Electricity is the major source of energy in most urban systems worldwide. Since the first high-voltage Alternating Current (AC) coal power station was commissioned in London in 1890, electrification of residential and industrial installations has grown exponentially expanding toe 83% of all urban areas by 2010 [1]. Even with a projection of increased electricity use for future energy systems the electrification of rural areas still represents a relevant issue. Such expanded use will likely seriously affect different sectors of developing economies, ranging from industrial to transportation uses [2]. In particular, the augmenting of current electricity distribution grids in rural areas, which are located far from the main national grid, may result in excessive costs in terms of installation, transmission, distribution, and maintenance [3,4]. Indeed, the electrification of rural areas through the extension of grid connections may raise the overall generation costs, which could reach up to seven times the normal price obtainable in urban areas [4]. Some studies have been focussed on operational performance of the Bangladesh rural electrification program and its determinants with a focus on political interference [5,6,7,8]. Per [5] for instance, complete electrification through Bangladesh will take many years, and thus the diminishing returns to scale of incremental investment for further rural electrification will be faced in the long run.
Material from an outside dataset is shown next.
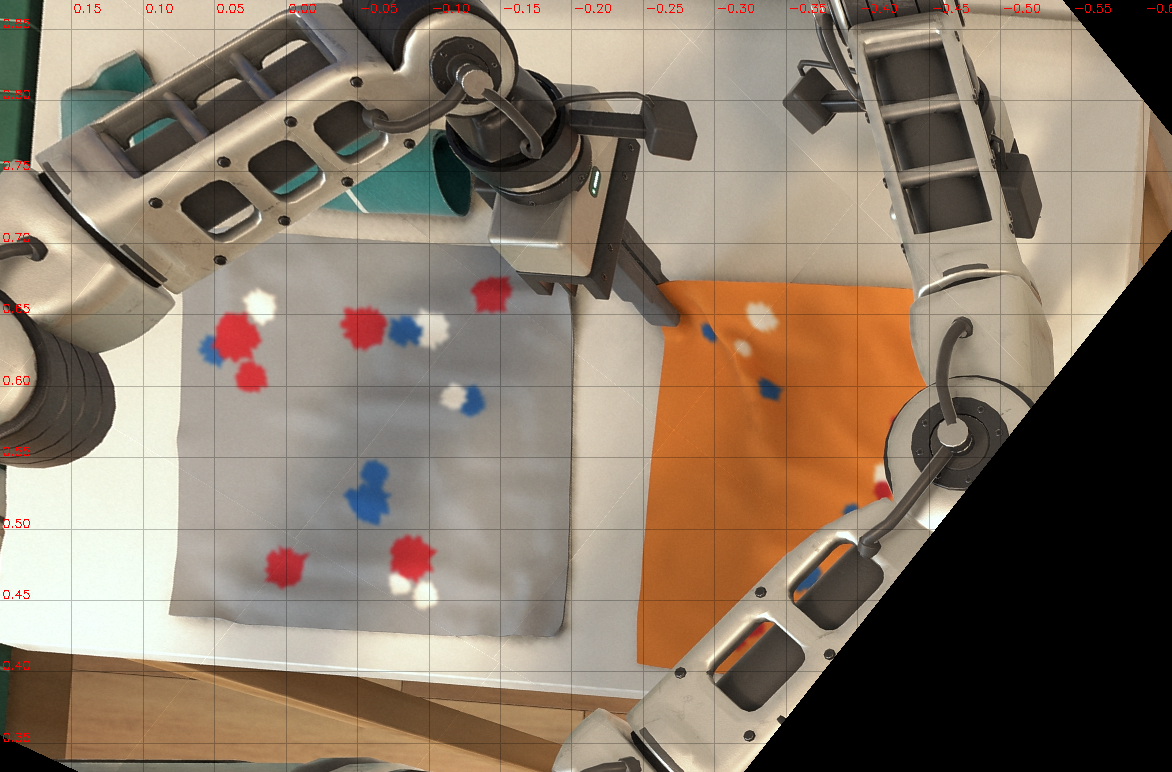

The authors suggested that both Bangladesh and international donors revisit the original principle of the Rural Electrification Program, eradicate political hindrances from the program, and make sustained efforts to develop more efficient infrastructure of delivering electricity to the rural poor and encouraging local economic development.

Another issue of concern is the unreliability in frequency, blackouts, power losses, and fluctuations of the grid voltage. In such cases, the proper use of Renewable Energy Sources (RESs) in remote areas could represent a viable and economical alternative to the extension of electricity grids [9,10,11].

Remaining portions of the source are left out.